Efectivamente, no es el reseñismo de “novedades” en prensa escrita el menester en el que se ocupa ya Ignacio Echevarría (Barcelona, 1960), sino en la crítica cultural en un amplio espectro que abarca el ensayismo (sobre la narrativa española y latinoamericana contemporáneas), la edición “de mesa”, como él dice (coordinando colecciones como la Biblioteca Clásica de la Real Academia Española u ocupándose de la obra de autores como Kafka o Ferlosio), y el periodismo (en esta misma revista, coordinando junto con Gonzalo Torné la sección, o taller experimental, llamada El Ministerio). Pero sucede con él algo reseñable: quienes ya le leíamos en el suplemento literario de El País, y más tarde en El Cultural, recordamos bien la defensa insobornable de su propio criterio. La coherencia que trata de observar entre lo que piensa y lo que dice, lo que siente y lo que hace, hasta el punto de abandonar su feudo en el periódico más leído de España por ciertas consecuencias –sutiles pero reveladoras– que le reportaron firmar una reseña incómoda para dicha casa.

De igual forma que el hábito no hace al monje, abandonar ciertos hábitos (laborales) no implica que uno pierda el espíritu. En su caso, el santo espíritu libertario de quien, porque sabe, puede ejercer una labor de “orientación”, como él concibe a la crítica: de contribuir a que otros se hagan su propio criterio, sea sobre libros, políticas o usos sociales (tal y como viene haciendo en esa “especie de dietario” que escribe en CTXT). Están las autoridades –más o menos incompetentes–, y está la auctoritas latina: la de quien tiene el crédito para ejercer una labor porque la capacidad y la experiencia se lo han ido otorgando, esté uno de acuerdo o no con sus opiniones.
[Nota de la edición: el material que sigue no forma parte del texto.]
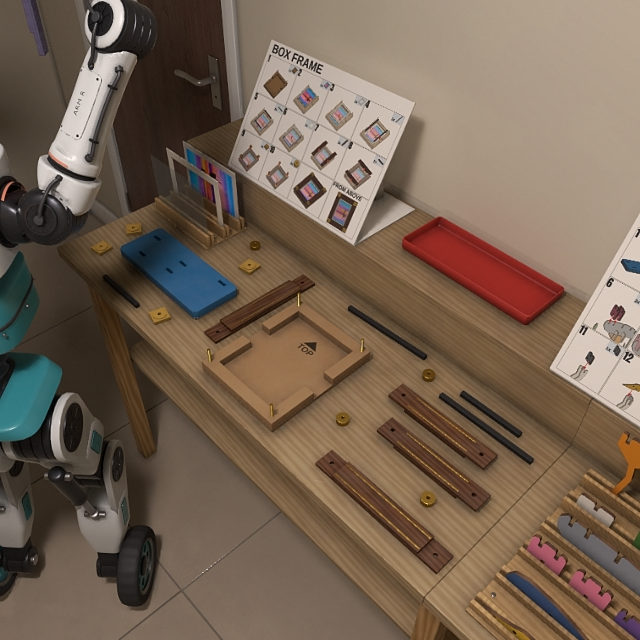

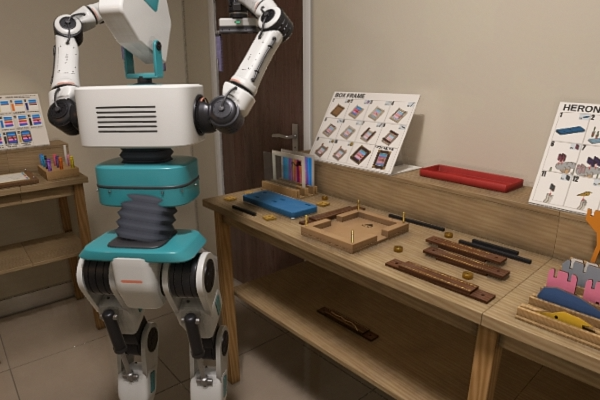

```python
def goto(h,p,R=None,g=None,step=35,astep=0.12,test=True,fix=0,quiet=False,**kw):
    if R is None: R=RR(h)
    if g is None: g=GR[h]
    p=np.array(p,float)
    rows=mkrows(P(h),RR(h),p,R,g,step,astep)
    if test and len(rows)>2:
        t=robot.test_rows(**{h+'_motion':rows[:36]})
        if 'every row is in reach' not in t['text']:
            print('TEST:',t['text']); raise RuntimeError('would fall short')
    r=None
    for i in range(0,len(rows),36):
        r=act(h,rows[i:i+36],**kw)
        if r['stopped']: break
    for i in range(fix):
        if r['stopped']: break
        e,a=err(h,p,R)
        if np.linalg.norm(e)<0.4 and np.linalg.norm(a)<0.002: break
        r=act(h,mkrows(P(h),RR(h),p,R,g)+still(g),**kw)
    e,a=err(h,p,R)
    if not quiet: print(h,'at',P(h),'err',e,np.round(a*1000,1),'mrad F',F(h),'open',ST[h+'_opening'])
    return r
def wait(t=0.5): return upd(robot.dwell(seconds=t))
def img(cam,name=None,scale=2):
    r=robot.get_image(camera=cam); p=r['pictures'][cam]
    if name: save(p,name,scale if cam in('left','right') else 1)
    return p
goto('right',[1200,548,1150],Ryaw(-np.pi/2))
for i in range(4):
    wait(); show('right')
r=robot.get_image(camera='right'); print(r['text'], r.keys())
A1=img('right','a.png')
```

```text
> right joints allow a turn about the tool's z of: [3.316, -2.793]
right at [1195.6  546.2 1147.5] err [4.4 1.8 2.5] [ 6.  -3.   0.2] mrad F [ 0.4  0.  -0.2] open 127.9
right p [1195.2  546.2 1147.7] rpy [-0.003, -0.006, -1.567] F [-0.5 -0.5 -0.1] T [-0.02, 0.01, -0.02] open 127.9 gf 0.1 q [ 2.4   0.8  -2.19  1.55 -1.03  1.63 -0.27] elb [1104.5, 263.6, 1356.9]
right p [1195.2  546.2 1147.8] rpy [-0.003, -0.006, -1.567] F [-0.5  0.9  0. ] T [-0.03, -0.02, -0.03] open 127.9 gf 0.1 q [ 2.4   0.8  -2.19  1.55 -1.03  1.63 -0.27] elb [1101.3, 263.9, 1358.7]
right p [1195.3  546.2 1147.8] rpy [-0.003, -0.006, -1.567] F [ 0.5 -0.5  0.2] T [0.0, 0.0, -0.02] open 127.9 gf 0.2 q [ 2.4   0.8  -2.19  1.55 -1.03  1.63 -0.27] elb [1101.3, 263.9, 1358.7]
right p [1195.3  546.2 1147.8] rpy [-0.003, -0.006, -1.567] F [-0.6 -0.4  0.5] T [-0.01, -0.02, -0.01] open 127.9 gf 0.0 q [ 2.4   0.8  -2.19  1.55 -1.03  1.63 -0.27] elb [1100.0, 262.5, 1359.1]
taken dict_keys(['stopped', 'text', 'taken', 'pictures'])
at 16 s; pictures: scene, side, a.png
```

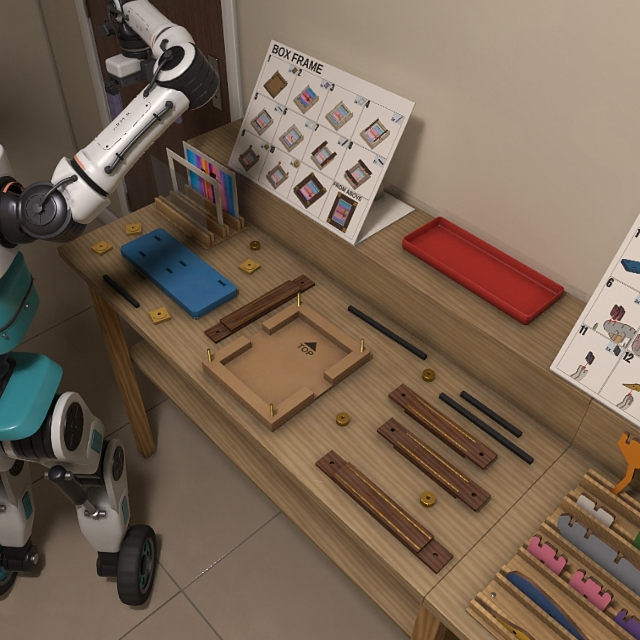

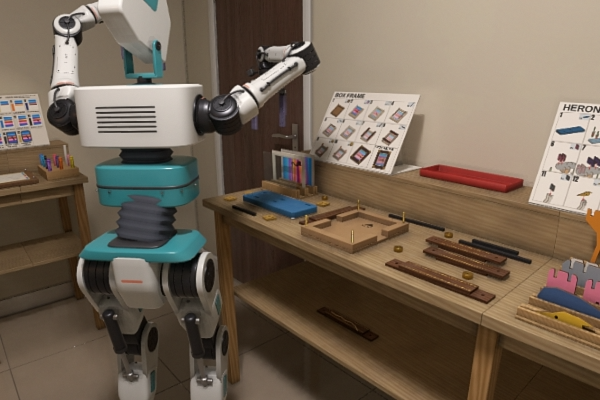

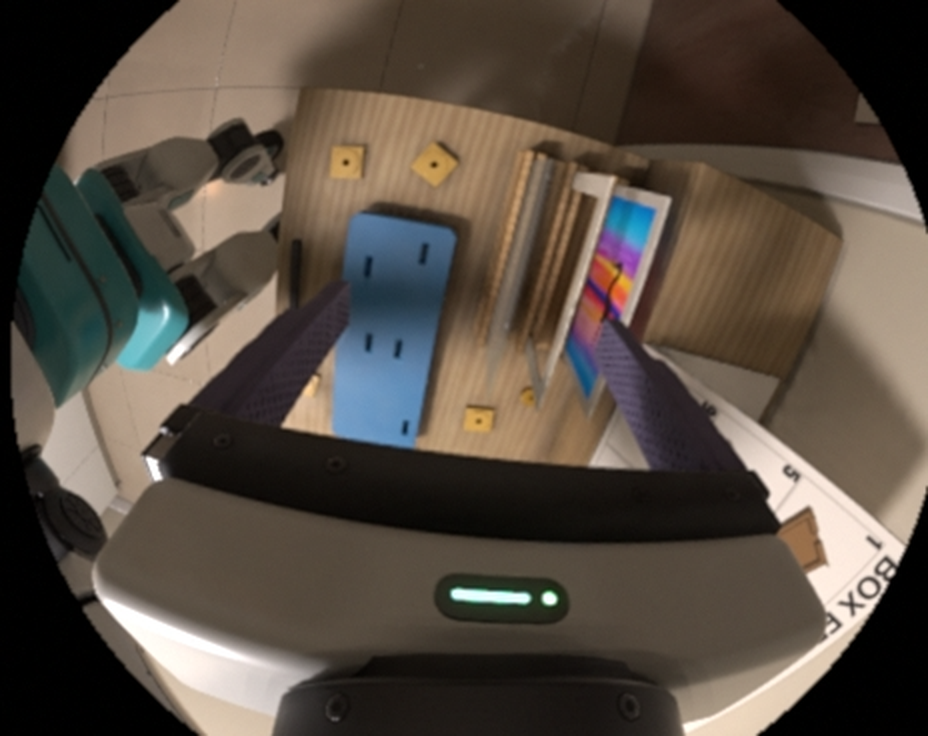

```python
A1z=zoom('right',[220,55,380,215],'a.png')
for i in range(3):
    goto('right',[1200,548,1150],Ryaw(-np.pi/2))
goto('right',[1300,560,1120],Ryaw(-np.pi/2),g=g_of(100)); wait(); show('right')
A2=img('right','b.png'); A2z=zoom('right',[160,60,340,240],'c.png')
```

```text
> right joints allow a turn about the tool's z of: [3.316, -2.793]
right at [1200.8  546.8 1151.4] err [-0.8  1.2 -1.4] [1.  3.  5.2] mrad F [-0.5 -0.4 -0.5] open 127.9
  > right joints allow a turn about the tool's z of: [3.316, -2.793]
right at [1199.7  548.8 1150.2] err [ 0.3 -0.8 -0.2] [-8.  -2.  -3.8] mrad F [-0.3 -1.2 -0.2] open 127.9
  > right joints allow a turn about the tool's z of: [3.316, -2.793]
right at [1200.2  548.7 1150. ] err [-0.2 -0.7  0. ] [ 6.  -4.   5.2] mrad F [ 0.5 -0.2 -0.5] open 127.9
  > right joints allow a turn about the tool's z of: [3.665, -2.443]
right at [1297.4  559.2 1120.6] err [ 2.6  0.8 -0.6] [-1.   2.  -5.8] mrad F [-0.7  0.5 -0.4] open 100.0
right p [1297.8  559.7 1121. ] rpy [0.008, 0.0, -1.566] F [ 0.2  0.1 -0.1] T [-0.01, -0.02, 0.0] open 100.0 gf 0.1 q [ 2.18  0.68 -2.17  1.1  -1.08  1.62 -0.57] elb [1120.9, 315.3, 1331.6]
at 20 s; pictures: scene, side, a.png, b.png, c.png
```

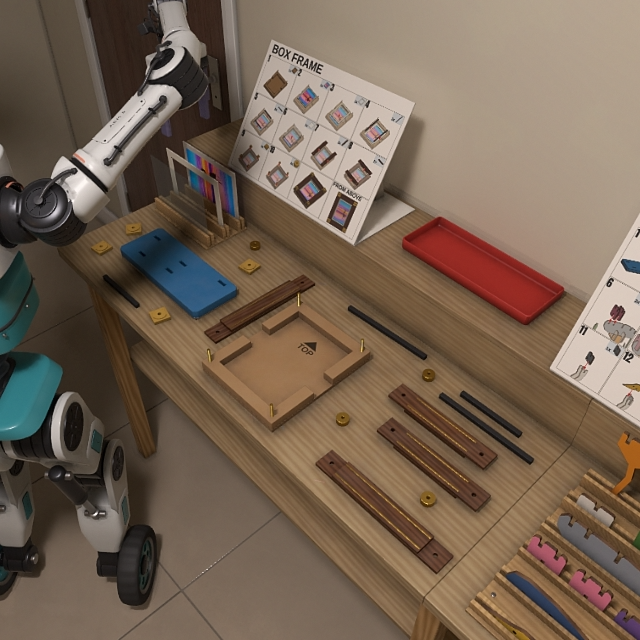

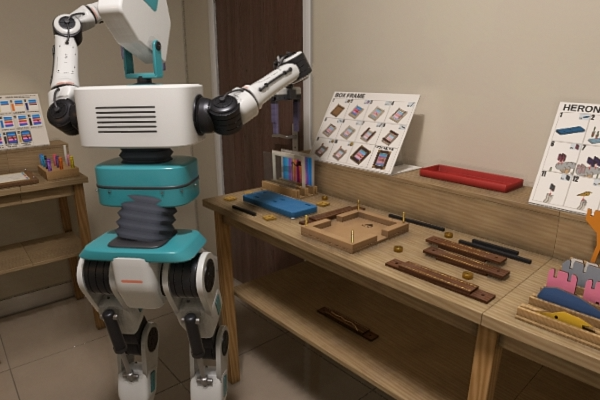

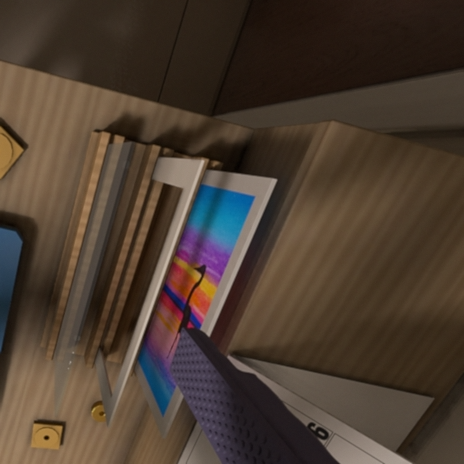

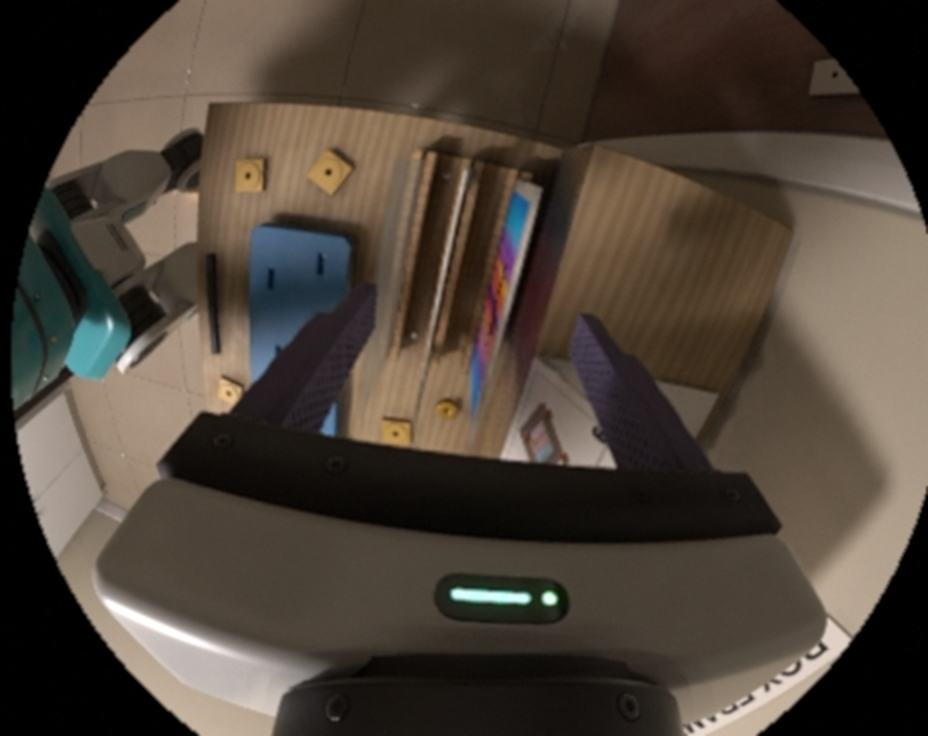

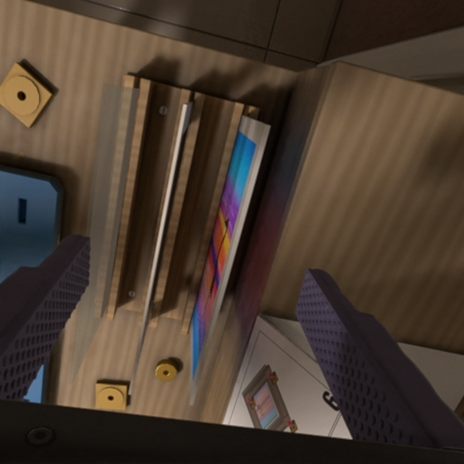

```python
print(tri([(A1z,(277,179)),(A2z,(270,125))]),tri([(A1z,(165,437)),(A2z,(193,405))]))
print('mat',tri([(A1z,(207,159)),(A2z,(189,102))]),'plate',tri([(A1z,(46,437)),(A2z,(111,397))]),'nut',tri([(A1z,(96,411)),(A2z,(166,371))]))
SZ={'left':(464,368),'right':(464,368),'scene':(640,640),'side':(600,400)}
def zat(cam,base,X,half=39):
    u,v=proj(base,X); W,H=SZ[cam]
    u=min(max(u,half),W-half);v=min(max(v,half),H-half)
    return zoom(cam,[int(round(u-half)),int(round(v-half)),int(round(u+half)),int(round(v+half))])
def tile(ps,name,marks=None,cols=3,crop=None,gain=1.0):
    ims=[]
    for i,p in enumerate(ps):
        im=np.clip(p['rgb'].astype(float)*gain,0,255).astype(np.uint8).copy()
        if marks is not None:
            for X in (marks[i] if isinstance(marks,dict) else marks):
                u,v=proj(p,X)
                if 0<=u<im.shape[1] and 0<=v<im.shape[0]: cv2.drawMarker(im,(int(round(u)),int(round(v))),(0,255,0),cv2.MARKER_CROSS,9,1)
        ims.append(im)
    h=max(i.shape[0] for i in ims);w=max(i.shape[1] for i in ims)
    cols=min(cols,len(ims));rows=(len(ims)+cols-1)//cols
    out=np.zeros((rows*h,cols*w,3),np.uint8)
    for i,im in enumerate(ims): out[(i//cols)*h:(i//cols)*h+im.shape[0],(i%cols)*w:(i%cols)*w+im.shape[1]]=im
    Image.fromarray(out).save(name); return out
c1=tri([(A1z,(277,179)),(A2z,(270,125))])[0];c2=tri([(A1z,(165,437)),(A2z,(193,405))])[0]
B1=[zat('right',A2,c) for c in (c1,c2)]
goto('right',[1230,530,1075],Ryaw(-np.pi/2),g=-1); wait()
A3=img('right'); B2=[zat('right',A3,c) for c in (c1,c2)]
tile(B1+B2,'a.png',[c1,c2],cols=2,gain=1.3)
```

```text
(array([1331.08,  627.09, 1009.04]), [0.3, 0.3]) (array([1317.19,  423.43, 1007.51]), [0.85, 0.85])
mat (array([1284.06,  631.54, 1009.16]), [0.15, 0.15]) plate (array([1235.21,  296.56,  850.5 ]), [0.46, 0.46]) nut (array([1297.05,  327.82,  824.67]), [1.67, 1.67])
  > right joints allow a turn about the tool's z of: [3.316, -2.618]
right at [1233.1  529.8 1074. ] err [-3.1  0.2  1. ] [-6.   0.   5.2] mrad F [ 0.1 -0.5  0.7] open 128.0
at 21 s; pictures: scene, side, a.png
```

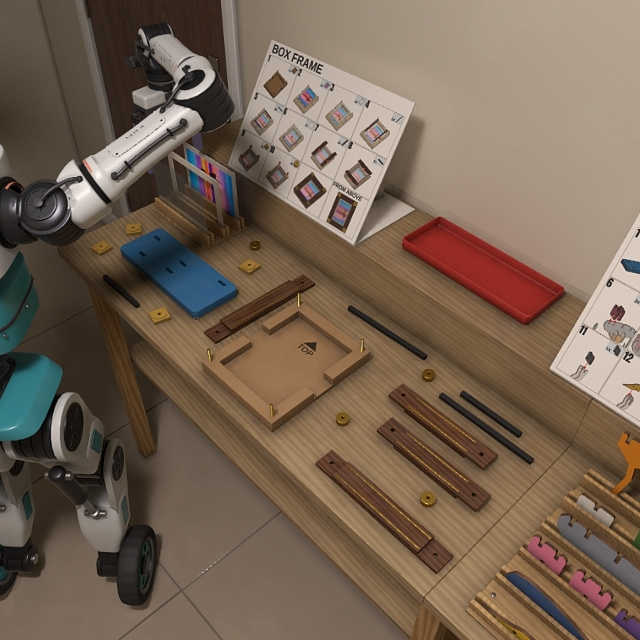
Decía George Steiner –espero no recordarlo mal– que la crítica literaria debiera obedecer a “una deuda de amor”. Pareciera una cursilada, pero no lo es si entendemos “amor” como el sentimiento de complicidad y gratitud ante una obra que nos ha iluminado en cualquier aspecto; que nos consuela, nos conmueve, nos ayuda a conocer y conocernos más. ¿A qué debiera obedecer la crítica literaria? ¿Cuál sería la auténtica función del crítico?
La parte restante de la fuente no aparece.